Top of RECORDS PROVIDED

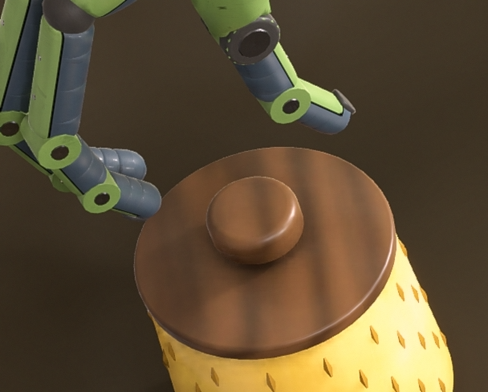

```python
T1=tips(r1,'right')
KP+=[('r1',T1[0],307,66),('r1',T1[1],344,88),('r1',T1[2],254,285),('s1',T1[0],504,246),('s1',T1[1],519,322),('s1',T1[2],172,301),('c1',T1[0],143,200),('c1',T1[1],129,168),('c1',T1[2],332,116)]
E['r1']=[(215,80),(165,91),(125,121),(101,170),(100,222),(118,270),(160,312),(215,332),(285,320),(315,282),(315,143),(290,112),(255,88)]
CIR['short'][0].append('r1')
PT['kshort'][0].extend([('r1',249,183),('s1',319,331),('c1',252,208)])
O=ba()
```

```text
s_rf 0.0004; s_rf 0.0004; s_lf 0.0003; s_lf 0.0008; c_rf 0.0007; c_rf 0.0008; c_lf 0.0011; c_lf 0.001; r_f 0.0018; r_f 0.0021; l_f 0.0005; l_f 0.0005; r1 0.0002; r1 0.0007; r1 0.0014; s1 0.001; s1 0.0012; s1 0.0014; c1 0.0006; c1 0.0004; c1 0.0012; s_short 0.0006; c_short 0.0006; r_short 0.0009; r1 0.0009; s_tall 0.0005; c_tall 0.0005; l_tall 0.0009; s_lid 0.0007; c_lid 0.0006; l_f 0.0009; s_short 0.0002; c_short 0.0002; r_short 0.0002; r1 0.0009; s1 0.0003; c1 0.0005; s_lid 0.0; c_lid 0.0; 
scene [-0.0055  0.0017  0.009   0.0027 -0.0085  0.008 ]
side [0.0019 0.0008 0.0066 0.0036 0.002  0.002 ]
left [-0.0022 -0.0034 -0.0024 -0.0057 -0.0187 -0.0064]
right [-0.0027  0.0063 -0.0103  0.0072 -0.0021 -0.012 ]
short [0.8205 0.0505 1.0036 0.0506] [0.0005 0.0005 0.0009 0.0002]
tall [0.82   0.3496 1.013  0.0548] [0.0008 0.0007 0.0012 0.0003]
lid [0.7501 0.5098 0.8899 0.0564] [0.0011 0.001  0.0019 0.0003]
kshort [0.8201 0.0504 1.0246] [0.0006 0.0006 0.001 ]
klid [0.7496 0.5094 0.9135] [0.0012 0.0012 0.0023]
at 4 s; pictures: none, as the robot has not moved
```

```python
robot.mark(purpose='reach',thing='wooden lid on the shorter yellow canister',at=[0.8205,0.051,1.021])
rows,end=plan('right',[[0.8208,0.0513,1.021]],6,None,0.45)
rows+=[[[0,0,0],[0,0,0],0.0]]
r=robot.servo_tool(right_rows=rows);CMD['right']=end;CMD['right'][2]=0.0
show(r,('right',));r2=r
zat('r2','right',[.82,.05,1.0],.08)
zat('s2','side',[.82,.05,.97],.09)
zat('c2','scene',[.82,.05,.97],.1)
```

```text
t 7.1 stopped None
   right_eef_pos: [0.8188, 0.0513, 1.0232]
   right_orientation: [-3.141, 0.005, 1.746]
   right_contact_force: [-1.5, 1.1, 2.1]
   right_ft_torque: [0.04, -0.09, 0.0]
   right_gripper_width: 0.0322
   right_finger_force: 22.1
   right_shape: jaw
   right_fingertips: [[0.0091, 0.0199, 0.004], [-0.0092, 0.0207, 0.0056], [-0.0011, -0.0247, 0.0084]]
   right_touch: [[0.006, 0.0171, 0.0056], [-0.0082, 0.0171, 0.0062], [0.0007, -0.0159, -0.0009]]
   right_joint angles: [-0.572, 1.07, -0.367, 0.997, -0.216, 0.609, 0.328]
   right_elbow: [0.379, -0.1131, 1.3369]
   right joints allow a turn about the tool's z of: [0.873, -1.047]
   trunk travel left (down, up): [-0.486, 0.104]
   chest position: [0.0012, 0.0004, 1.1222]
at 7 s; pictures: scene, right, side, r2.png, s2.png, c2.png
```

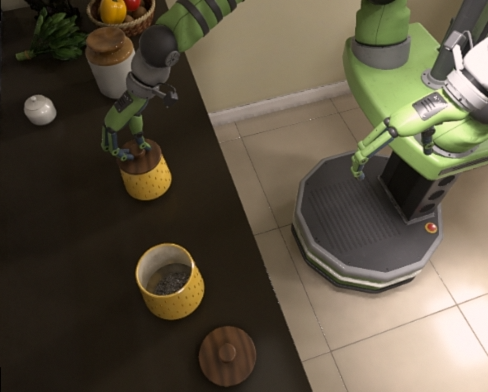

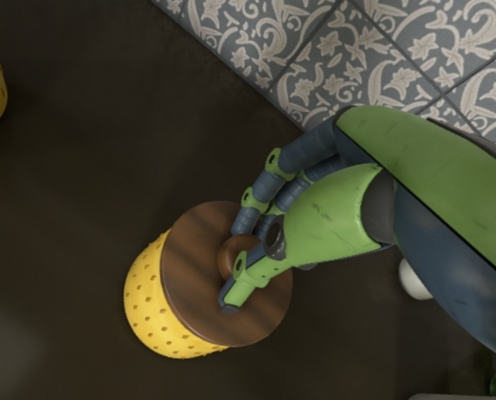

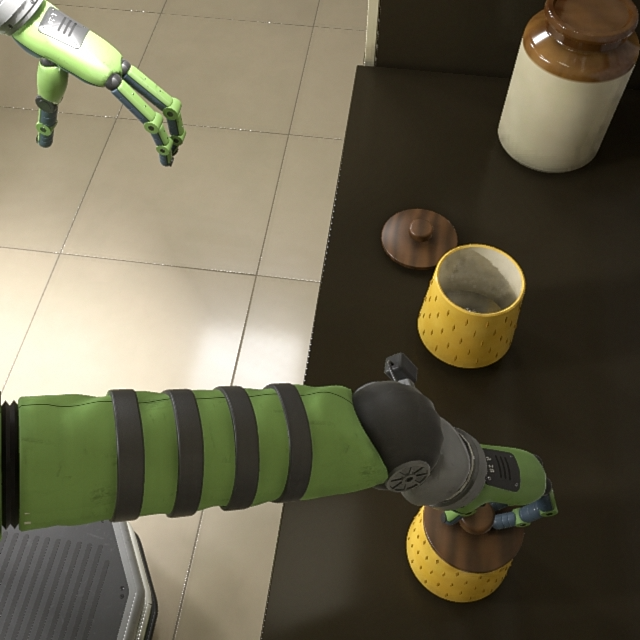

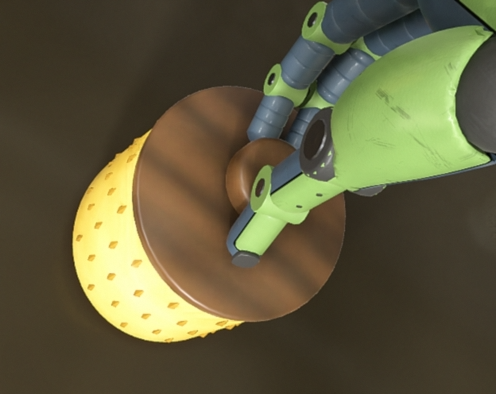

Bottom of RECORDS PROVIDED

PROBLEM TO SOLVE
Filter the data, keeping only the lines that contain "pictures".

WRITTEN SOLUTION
at 4 s; pictures: none, as the robot has not moved
at 7 s; pictures: scene, right, side, r2.png, s2.png, c2.png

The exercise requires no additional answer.